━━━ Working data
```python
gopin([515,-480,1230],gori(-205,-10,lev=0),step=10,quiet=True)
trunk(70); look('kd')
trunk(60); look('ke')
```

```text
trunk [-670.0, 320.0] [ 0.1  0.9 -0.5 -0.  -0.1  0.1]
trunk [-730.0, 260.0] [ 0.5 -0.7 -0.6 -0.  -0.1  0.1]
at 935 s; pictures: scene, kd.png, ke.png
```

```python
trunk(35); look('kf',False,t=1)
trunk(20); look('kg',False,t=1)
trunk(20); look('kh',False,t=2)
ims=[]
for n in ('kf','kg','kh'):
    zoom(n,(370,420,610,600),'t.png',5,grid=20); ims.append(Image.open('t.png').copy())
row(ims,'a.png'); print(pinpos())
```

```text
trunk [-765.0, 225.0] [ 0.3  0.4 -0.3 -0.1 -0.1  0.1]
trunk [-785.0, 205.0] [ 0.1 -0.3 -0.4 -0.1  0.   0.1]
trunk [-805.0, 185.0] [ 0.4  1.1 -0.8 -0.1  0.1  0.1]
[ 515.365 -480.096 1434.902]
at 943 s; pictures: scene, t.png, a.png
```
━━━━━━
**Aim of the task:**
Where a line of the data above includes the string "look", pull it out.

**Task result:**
trunk(70); look('kd')
trunk(60); look('ke')
trunk(35); look('kf',False,t=1)
trunk(20); look('kg',False,t=1)
trunk(20); look('kh',False,t=2)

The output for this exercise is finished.